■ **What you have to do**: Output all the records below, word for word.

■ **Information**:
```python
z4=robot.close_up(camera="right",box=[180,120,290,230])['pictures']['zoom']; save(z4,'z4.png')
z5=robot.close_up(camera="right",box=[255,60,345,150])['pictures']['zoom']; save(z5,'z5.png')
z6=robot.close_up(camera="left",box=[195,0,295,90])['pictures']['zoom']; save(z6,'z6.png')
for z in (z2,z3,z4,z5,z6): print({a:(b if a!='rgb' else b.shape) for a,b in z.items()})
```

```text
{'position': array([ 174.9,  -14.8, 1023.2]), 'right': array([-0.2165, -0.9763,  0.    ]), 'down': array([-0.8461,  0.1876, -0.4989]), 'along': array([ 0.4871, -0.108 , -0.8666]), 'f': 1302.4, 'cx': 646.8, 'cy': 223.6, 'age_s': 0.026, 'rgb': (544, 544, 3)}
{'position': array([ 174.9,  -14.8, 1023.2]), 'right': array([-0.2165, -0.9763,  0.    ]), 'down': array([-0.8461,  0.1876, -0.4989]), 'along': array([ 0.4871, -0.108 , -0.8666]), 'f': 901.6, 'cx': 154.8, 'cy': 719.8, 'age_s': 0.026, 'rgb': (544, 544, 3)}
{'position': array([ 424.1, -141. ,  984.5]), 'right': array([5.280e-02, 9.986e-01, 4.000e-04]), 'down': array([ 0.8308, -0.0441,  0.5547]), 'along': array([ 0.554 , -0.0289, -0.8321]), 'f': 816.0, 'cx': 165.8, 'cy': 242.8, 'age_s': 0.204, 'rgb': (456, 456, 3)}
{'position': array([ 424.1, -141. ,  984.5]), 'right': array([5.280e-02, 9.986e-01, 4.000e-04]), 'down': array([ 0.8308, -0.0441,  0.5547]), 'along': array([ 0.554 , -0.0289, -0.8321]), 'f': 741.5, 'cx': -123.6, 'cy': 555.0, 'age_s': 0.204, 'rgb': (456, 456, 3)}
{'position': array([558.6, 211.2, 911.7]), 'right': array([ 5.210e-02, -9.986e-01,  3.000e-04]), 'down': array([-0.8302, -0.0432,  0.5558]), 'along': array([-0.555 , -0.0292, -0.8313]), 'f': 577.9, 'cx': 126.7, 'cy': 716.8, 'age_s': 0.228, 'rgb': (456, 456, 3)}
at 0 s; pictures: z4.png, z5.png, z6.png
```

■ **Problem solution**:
```python
z4=robot.close_up(camera="right",box=[180,120,290,230])['pictures']['zoom']; save(z4,'z4.png')
z5=robot.close_up(camera="right",box=[255,60,345,150])['pictures']['zoom']; save(z5,'z5.png')
z6=robot.close_up(camera="left",box=[195,0,295,90])['pictures']['zoom']; save(z6,'z6.png')
for z in (z2,z3,z4,z5,z6): print({a:(b if a!='rgb' else b.shape) for a,b in z.items()})
```

```text
{'position': array([ 174.9,  -14.8, 1023.2]), 'right': array([-0.2165, -0.9763,  0.    ]), 'down': array([-0.8461,  0.1876, -0.4989]), 'along': array([ 0.4871, -0.108 , -0.8666]), 'f': 1302.4, 'cx': 646.8, 'cy': 223.6, 'age_s': 0.026, 'rgb': (544, 544, 3)}
{'position': array([ 174.9,  -14.8, 1023.2]), 'right': array([-0.2165, -0.9763,  0.    ]), 'down': array([-0.8461,  0.1876, -0.4989]), 'along': array([ 0.4871, -0.108 , -0.8666]), 'f': 901.6, 'cx': 154.8, 'cy': 719.8, 'age_s': 0.026, 'rgb': (544, 544, 3)}
{'position': array([ 424.1, -141. ,  984.5]), 'right': array([5.280e-02, 9.986e-01, 4.000e-04]), 'down': array([ 0.8308, -0.0441,  0.5547]), 'along': array([ 0.554 , -0.0289, -0.8321]), 'f': 816.0, 'cx': 165.8, 'cy': 242.8, 'age_s': 0.204, 'rgb': (456, 456, 3)}
{'position': array([ 424.1, -141. ,  984.5]), 'right': array([5.280e-02, 9.986e-01, 4.000e-04]), 'down': array([ 0.8308, -0.0441,  0.5547]), 'along': array([ 0.554 , -0.0289, -0.8321]), 'f': 741.5, 'cx': -123.6, 'cy': 555.0, 'age_s': 0.204, 'rgb': (456, 456, 3)}
{'position': array([558.6, 211.2, 911.7]), 'right': array([ 5.210e-02, -9.986e-01,  3.000e-04]), 'down': array([-0.8302, -0.0432,  0.5558]), 'along': array([-0.555 , -0.0292, -0.8313]), 'f': 577.9, 'cx': 126.7, 'cy': 716.8, 'age_s': 0.228, 'rgb': (456, 456, 3)}
at 0 s; pictures: z4.png, z5.png, z6.png
```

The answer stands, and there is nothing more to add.